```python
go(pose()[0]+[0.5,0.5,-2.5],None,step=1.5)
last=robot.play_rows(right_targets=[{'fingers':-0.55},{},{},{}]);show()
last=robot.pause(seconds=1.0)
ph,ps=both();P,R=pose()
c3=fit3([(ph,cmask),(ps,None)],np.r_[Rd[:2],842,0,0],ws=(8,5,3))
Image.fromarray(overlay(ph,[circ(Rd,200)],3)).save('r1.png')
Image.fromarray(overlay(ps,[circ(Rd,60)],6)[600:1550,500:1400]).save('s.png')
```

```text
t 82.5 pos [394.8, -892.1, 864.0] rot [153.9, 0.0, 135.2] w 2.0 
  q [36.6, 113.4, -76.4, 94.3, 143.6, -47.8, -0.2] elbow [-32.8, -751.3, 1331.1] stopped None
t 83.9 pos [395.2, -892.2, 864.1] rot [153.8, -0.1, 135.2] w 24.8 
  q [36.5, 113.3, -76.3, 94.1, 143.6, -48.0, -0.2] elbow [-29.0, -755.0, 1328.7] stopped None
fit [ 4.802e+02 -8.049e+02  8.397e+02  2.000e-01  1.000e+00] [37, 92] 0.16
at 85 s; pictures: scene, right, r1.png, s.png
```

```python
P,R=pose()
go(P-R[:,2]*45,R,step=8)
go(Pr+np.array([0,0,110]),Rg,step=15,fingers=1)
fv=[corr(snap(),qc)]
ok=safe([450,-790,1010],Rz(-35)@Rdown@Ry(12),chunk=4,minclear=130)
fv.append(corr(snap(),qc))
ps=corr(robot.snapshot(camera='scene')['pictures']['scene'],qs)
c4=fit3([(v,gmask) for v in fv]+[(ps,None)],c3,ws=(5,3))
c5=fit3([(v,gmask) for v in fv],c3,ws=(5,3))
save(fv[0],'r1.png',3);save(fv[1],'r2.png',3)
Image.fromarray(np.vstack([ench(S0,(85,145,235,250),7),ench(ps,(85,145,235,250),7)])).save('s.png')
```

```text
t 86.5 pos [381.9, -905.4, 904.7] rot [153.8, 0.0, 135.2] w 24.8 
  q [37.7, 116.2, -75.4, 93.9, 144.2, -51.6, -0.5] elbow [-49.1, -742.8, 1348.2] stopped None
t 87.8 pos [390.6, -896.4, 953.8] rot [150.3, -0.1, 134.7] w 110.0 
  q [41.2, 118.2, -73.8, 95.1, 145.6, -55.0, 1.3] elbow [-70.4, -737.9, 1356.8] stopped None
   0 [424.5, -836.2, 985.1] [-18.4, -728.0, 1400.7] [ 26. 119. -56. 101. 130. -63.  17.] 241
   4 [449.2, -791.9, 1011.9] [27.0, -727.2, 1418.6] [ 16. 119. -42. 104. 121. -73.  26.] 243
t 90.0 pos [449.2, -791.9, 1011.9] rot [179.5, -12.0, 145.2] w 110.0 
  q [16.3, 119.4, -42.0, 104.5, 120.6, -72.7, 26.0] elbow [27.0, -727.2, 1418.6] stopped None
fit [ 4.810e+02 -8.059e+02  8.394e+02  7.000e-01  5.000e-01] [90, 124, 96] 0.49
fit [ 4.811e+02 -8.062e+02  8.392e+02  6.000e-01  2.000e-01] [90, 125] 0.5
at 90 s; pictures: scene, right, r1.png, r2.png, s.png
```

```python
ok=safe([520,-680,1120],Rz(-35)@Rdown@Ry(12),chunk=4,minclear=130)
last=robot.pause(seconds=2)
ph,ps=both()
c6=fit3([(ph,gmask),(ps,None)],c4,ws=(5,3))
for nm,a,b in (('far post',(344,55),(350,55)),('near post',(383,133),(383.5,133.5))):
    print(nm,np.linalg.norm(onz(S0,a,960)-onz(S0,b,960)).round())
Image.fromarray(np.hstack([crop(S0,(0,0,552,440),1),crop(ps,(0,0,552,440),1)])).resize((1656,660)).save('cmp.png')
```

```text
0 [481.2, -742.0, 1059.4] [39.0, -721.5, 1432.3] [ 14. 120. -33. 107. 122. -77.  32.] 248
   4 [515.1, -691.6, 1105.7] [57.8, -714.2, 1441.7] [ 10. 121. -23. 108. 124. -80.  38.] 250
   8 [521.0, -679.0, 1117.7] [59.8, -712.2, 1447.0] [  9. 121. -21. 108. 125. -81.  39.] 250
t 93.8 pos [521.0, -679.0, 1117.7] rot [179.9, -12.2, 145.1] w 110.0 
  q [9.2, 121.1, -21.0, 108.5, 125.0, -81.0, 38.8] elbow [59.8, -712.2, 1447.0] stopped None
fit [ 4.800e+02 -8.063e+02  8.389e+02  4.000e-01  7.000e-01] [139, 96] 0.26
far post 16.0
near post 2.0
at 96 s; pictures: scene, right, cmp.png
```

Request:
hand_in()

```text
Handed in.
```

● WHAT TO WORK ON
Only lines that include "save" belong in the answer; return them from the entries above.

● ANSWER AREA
Image.fromarray(overlay(ph,[circ(Rd,200)],3)).save('r1.png')
Image.fromarray(overlay(ps,[circ(Rd,60)],6)[600:1550,500:1400]).save('s.png')
save(fv[0],'r1.png',3);save(fv[1],'r2.png',3)
Image.fromarray(np.vstack([ench(S0,(85,145,235,250),7),ench(ps,(85,145,235,250),7)])).save('s.png')
Image.fromarray(np.hstack([crop(S0,(0,0,552,440),1),crop(ps,(0,0,552,440),1)])).resize((1656,660)).save('cmp.png')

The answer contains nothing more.